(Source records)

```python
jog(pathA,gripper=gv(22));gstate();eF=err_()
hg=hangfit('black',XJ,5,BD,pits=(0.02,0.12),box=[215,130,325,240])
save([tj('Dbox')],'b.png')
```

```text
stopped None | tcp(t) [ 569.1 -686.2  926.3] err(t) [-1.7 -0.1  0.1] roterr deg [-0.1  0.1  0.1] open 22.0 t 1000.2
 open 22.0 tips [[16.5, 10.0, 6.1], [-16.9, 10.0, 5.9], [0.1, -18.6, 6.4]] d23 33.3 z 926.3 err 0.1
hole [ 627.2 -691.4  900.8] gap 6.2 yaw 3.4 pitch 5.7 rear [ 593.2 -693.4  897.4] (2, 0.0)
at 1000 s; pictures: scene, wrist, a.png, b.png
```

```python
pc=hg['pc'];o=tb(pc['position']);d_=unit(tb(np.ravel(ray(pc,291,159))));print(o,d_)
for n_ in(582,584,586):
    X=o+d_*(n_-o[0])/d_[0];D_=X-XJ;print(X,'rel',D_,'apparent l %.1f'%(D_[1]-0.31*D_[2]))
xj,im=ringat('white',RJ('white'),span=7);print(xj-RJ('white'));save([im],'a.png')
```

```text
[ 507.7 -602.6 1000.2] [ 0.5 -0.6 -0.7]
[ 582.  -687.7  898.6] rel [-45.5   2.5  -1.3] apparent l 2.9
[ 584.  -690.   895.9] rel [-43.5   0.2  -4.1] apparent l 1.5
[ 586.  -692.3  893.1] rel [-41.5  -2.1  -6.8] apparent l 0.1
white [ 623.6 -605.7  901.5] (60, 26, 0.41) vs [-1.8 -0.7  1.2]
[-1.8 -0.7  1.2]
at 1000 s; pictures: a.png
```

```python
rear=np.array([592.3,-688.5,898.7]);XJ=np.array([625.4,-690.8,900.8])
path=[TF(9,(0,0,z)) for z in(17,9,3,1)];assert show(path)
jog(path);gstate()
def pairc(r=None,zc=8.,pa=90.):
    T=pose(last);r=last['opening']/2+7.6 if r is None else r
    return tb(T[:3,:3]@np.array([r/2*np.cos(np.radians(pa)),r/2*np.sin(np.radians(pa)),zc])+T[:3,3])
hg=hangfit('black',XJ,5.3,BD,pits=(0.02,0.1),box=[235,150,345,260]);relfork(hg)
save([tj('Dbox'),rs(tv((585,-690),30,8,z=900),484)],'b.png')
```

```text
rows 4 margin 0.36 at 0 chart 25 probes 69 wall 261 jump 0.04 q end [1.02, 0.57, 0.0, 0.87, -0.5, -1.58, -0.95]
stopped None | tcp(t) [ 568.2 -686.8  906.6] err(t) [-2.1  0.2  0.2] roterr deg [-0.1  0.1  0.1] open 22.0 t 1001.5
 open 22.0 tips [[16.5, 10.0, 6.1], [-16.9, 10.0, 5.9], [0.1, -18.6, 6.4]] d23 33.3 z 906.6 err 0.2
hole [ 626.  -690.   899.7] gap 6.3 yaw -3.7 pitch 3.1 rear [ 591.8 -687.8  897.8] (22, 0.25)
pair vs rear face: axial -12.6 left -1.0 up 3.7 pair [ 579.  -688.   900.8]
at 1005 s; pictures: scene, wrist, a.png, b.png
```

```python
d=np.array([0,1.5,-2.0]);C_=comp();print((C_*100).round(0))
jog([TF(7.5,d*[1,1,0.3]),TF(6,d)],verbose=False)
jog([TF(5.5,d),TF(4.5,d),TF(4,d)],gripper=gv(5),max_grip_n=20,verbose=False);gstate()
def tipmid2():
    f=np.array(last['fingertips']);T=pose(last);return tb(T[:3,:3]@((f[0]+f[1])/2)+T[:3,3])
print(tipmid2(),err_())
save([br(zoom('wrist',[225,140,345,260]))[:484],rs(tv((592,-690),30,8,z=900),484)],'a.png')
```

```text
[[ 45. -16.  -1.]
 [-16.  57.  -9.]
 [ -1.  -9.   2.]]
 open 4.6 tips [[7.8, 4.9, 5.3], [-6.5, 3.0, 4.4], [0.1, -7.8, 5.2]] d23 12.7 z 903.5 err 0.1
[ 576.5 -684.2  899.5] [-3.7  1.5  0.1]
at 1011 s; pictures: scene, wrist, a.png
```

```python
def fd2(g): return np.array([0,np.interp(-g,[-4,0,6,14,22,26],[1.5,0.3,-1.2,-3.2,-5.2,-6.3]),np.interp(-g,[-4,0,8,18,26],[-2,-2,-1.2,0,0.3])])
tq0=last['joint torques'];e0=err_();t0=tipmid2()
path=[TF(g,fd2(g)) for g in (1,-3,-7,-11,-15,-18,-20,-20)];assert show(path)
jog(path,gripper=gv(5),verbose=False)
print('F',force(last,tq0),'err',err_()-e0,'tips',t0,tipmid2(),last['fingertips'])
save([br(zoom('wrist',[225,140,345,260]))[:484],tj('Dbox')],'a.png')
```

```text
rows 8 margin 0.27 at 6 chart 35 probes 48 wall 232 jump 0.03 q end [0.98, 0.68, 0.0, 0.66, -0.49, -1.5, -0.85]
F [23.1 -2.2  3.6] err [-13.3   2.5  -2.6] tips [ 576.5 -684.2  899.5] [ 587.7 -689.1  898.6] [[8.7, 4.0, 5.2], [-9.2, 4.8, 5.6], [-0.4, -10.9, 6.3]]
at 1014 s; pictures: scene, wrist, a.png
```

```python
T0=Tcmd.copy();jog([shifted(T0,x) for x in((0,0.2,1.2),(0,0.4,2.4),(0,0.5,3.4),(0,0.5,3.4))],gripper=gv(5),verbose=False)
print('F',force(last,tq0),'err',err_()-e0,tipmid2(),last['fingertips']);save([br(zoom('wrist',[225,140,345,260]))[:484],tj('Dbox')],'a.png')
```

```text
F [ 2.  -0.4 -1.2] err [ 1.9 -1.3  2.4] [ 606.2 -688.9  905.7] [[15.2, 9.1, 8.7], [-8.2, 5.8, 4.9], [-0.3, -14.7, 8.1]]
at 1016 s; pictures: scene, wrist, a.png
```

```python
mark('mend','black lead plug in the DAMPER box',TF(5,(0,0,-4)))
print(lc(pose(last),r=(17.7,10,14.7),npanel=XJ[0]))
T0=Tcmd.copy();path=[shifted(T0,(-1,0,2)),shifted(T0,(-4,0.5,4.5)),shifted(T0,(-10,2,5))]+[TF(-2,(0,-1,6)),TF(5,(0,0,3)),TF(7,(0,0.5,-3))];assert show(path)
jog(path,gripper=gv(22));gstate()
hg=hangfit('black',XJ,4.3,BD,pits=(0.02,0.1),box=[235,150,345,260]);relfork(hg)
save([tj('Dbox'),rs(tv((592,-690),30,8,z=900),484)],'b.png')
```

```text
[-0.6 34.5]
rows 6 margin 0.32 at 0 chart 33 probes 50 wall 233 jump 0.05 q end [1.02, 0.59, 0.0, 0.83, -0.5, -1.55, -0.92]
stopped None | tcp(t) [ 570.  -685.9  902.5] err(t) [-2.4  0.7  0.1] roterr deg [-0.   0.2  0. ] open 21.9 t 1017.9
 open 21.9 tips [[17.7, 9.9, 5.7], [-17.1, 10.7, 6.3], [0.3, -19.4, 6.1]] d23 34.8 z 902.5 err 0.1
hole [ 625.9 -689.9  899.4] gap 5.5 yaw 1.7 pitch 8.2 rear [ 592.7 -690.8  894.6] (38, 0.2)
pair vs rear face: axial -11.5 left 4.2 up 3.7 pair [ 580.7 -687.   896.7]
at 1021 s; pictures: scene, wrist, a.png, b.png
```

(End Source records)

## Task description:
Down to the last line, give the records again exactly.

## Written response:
```python
jog(pathA,gripper=gv(22));gstate();eF=err_()
hg=hangfit('black',XJ,5,BD,pits=(0.02,0.12),box=[215,130,325,240])
save([tj('Dbox')],'b.png')
```

```text
stopped None | tcp(t) [ 569.1 -686.2  926.3] err(t) [-1.7 -0.1  0.1] roterr deg [-0.1  0.1  0.1] open 22.0 t 1000.2
 open 22.0 tips [[16.5, 10.0, 6.1], [-16.9, 10.0, 5.9], [0.1, -18.6, 6.4]] d23 33.3 z 926.3 err 0.1
hole [ 627.2 -691.4  900.8] gap 6.2 yaw 3.4 pitch 5.7 rear [ 593.2 -693.4  897.4] (2, 0.0)
at 1000 s; pictures: scene, wrist, a.png, b.png
```

```python
pc=hg['pc'];o=tb(pc['position']);d_=unit(tb(np.ravel(ray(pc,291,159))));print(o,d_)
for n_ in(582,584,586):
    X=o+d_*(n_-o[0])/d_[0];D_=X-XJ;print(X,'rel',D_,'apparent l %.1f'%(D_[1]-0.31*D_[2]))
xj,im=ringat('white',RJ('white'),span=7);print(xj-RJ('white'));save([im],'a.png')
```

```text
[ 507.7 -602.6 1000.2] [ 0.5 -0.6 -0.7]
[ 582.  -687.7  898.6] rel [-45.5   2.5  -1.3] apparent l 2.9
[ 584.  -690.   895.9] rel [-43.5   0.2  -4.1] apparent l 1.5
[ 586.  -692.3  893.1] rel [-41.5  -2.1  -6.8] apparent l 0.1
white [ 623.6 -605.7  901.5] (60, 26, 0.41) vs [-1.8 -0.7  1.2]
[-1.8 -0.7  1.2]
at 1000 s; pictures: a.png
```

```python
rear=np.array([592.3,-688.5,898.7]);XJ=np.array([625.4,-690.8,900.8])
path=[TF(9,(0,0,z)) for z in(17,9,3,1)];assert show(path)
jog(path);gstate()
def pairc(r=None,zc=8.,pa=90.):
    T=pose(last);r=last['opening']/2+7.6 if r is None else r
    return tb(T[:3,:3]@np.array([r/2*np.cos(np.radians(pa)),r/2*np.sin(np.radians(pa)),zc])+T[:3,3])
hg=hangfit('black',XJ,5.3,BD,pits=(0.02,0.1),box=[235,150,345,260]);relfork(hg)
save([tj('Dbox'),rs(tv((585,-690),30,8,z=900),484)],'b.png')
```

```text
rows 4 margin 0.36 at 0 chart 25 probes 69 wall 261 jump 0.04 q end [1.02, 0.57, 0.0, 0.87, -0.5, -1.58, -0.95]
stopped None | tcp(t) [ 568.2 -686.8  906.6] err(t) [-2.1  0.2  0.2] roterr deg [-0.1  0.1  0.1] open 22.0 t 1001.5
 open 22.0 tips [[16.5, 10.0, 6.1], [-16.9, 10.0, 5.9], [0.1, -18.6, 6.4]] d23 33.3 z 906.6 err 0.2
hole [ 626.  -690.   899.7] gap 6.3 yaw -3.7 pitch 3.1 rear [ 591.8 -687.8  897.8] (22, 0.25)
pair vs rear face: axial -12.6 left -1.0 up 3.7 pair [ 579.  -688.   900.8]
at 1005 s; pictures: scene, wrist, a.png, b.png
```

```python
d=np.array([0,1.5,-2.0]);C_=comp();print((C_*100).round(0))
jog([TF(7.5,d*[1,1,0.3]),TF(6,d)],verbose=False)
jog([TF(5.5,d),TF(4.5,d),TF(4,d)],gripper=gv(5),max_grip_n=20,verbose=False);gstate()
def tipmid2():
    f=np.array(last['fingertips']);T=pose(last);return tb(T[:3,:3]@((f[0]+f[1])/2)+T[:3,3])
print(tipmid2(),err_())
save([br(zoom('wrist',[225,140,345,260]))[:484],rs(tv((592,-690),30,8,z=900),484)],'a.png')
```

```text
[[ 45. -16.  -1.]
 [-16.  57.  -9.]
 [ -1.  -9.   2.]]
 open 4.6 tips [[7.8, 4.9, 5.3], [-6.5, 3.0, 4.4], [0.1, -7.8, 5.2]] d23 12.7 z 903.5 err 0.1
[ 576.5 -684.2  899.5] [-3.7  1.5  0.1]
at 1011 s; pictures: scene, wrist, a.png
```

```python
def fd2(g): return np.array([0,np.interp(-g,[-4,0,6,14,22,26],[1.5,0.3,-1.2,-3.2,-5.2,-6.3]),np.interp(-g,[-4,0,8,18,26],[-2,-2,-1.2,0,0.3])])
tq0=last['joint torques'];e0=err_();t0=tipmid2()
path=[TF(g,fd2(g)) for g in (1,-3,-7,-11,-15,-18,-20,-20)];assert show(path)
jog(path,gripper=gv(5),verbose=False)
print('F',force(last,tq0),'err',err_()-e0,'tips',t0,tipmid2(),last['fingertips'])
save([br(zoom('wrist',[225,140,345,260]))[:484],tj('Dbox')],'a.png')
```

```text
rows 8 margin 0.27 at 6 chart 35 probes 48 wall 232 jump 0.03 q end [0.98, 0.68, 0.0, 0.66, -0.49, -1.5, -0.85]
F [23.1 -2.2  3.6] err [-13.3   2.5  -2.6] tips [ 576.5 -684.2  899.5] [ 587.7 -689.1  898.6] [[8.7, 4.0, 5.2], [-9.2, 4.8, 5.6], [-0.4, -10.9, 6.3]]
at 1014 s; pictures: scene, wrist, a.png
```

```python
T0=Tcmd.copy();jog([shifted(T0,x) for x in((0,0.2,1.2),(0,0.4,2.4),(0,0.5,3.4),(0,0.5,3.4))],gripper=gv(5),verbose=False)
print('F',force(last,tq0),'err',err_()-e0,tipmid2(),last['fingertips']);save([br(zoom('wrist',[225,140,345,260]))[:484],tj('Dbox')],'a.png')
```

```text
F [ 2.  -0.4 -1.2] err [ 1.9 -1.3  2.4] [ 606.2 -688.9  905.7] [[15.2, 9.1, 8.7], [-8.2, 5.8, 4.9], [-0.3, -14.7, 8.1]]
at 1016 s; pictures: scene, wrist, a.png
```

```python
mark('mend','black lead plug in the DAMPER box',TF(5,(0,0,-4)))
print(lc(pose(last),r=(17.7,10,14.7),npanel=XJ[0]))
T0=Tcmd.copy();path=[shifted(T0,(-1,0,2)),shifted(T0,(-4,0.5,4.5)),shifted(T0,(-10,2,5))]+[TF(-2,(0,-1,6)),TF(5,(0,0,3)),TF(7,(0,0.5,-3))];assert show(path)
jog(path,gripper=gv(22));gstate()
hg=hangfit('black',XJ,4.3,BD,pits=(0.02,0.1),box=[235,150,345,260]);relfork(hg)
save([tj('Dbox'),rs(tv((592,-690),30,8,z=900),484)],'b.png')
```

```text
[-0.6 34.5]
rows 6 margin 0.32 at 0 chart 33 probes 50 wall 233 jump 0.05 q end [1.02, 0.59, 0.0, 0.83, -0.5, -1.55, -0.92]
stopped None | tcp(t) [ 570.  -685.9  902.5] err(t) [-2.4  0.7  0.1] roterr deg [-0.   0.2  0. ] open 21.9 t 1017.9
 open 21.9 tips [[17.7, 9.9, 5.7], [-17.1, 10.7, 6.3], [0.3, -19.4, 6.1]] d23 34.8 z 902.5 err 0.1
hole [ 625.9 -689.9  899.4] gap 5.5 yaw 1.7 pitch 8.2 rear [ 592.7 -690.8  894.6] (38, 0.2)
pair vs rear face: axial -11.5 left 4.2 up 3.7 pair [ 580.7 -687.   896.7]
at 1021 s; pictures: scene, wrist, a.png, b.png
```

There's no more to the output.